I understand that type inference for polymorphic recursion is undecideable, but a suggestion to use the explict polymorphism syntax would have been very helpful.

gasche commented 2 months ago

It's not easy to tell which errors come from a lack of annotation and which are completely unrelated. The best I can think of is to locate whether the error is at an application site for a recursive name and we are in the definition scope for this name. But this would be fairly fragile as many related errors are caught at a different location than an application site.

In fact if I try your repro case with OCaml 5.2.0, I get a different error from the one you suggest:

File "test.ml", line 9, characters 4-15:
9 |   | String rest -> apply rest (callback "")
        ^^^^^^^^^^^
Error: This pattern matches values of type (string -> 'a, 'b) bogus
       but a pattern was expected which matches values of type
         (int -> 'c, 'd) bogus
       Type string is not compatible with type int

(An error similar to the one you suggest is produced by Merlin, but not by the type-checker itself.)

The heuristic I tried to think of above does not work for that other error. In fact for that error it may be relatively easier to think of an appropriate hint: if the error is when unifying the types of patterns, and they are incompatible instances of the same GADT type, we should probably suggest having a type annotations with locally abstract types.

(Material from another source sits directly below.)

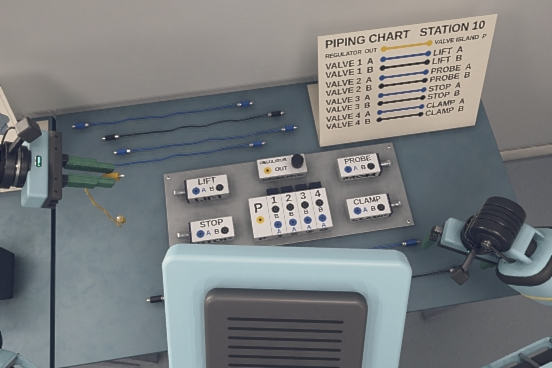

DemiMarie commented 2 months ago

It's not easy to tell which errors come from a lack of annotation and which are completely unrelated. The best I can think of is to locate whether the error is at an application site for a recursive name and we are in the definition scope for this name. But this would be fairly fragile as many related errors are caught at a different location than an application site.

In fact if I try your repro case with OCaml 5.2.0, I get a different error from the one you suggest:

File "test.ml", line 9, characters 4-15:
9 |   | String rest -> apply rest (callback "")
        ^^^^^^^^^^^
Error: This pattern matches values of type (string -> 'a, 'b) bogus
       but a pattern was expected which matches values of type
         (int -> 'c, 'd) bogus
       Type string is not compatible with type int

(An error similar to the one you suggest is produced by Merlin, but not by the type-checker itself.)

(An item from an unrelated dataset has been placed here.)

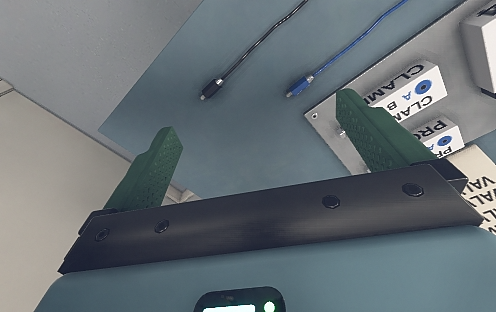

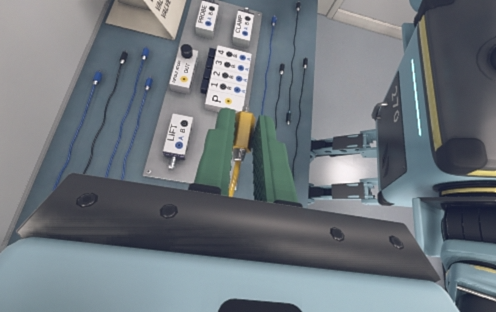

That explains the mismatch: I was using Merlin and assumed that Merlin just used the type-checker directly, so I didn’t think to use ocamlc. Is this a Merlin bug?

The heuristic I tried to think of above does not work for that other error. In fact for that error it may be relatively easier to think of an appropriate hint: if the error is when unifying the types of patterns, and they are incompatible instances of the same GADT type, we should probably suggest having a type annotations with locally abstract types.

:+1:

gasche commented 2 months ago

That explains the mismatch: I was using Merlin and assumed that Merlin just used the type-checker directly, so I didn’t think to use ocamlc. Is this a Merlin bug?

It's hard to tell. Merlin makes small changes to the type-checker logic to better deal with partial/incomplete files, and sometimes this changes the type-checking behavior a bit. It can be locally worse (sometimes better), but the gains we get from handle partial buffers gracefully are often worth it. I am not familiar enough with the Merlin type-checker to tell if this one can be fixed easily or is a fundamental consequence of Merlin's type error recovery.

gasche commented 1 month ago

I don't have the bandwith to work on this, and no one has volunteered to work on it. (Maybe @Octachron should have a second look just in case.) I propose to close as "won't fix" for now, but we can reopen if there is motivation.